Bring Up the Bodies
Fourth Estate, $32.99 pb, 411 pp, 9780007353583
Bring Up the Bodies by Hilary Mantel
Royals, it seems, have their tenacious uses, often fictive. Contemporaries such as Alan Bennett and Edward St Aubyn have deployed them. One hundred years ago, Ford Madox Ford wrote his singular trilogy (1906–08) about Katharine Howard, The Fifth Queen of Henry VIII. Now the esteemed novelist and memoirist Hilary Mantel returns to the Tudor world, again with revisionist intent.
Wolf Hall, published three years ago, was that rarity, a genuine bestseller that won high critical praise and the Booker Prize. The novel ends in July 1535, with Thomas More’s downfall: Anne Boleyn is secure as queen, and Thomas Cromwell dominates the political scene in the aftermath of his mentor Cardinal Wolsey’s disgrace. The sequel, Bring up the Bodies, rather shorter than Wolf Hall, covers some of the most extraordinary months in English history: the downfall of Anne Boleyn, the rise of the Seymours, and the unleashing of a new, sanguinary phase in Henry VIII’s reign.

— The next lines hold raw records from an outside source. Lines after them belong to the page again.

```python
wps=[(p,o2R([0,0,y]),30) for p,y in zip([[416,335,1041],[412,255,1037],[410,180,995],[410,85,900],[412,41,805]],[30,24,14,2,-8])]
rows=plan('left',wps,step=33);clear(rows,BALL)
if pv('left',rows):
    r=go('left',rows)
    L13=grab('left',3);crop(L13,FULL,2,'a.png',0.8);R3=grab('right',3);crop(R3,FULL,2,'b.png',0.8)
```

The book is wonderfully anxious-making. We never relax, because our subject can never afford to relax – and this is a book, as Mantel reminds us in a firm afterword, about Thomas Cromwell (‘still in need of attention from biographers’), not Anne or Henry. ‘So now get up,’ the fifteen-year-old Thomas is told at the start of Wolf Hall, having been kicked to the ground by his brutal father, Walter. ‘Felled, dazed, silent’, he awaits the next, murderous kick. In a way, Cromwell has been getting up ever since, cannily, doggedly, notoriously. ‘His past lies about him like a burnt house. He has been building, but it has taken him years to sweep up the mess.’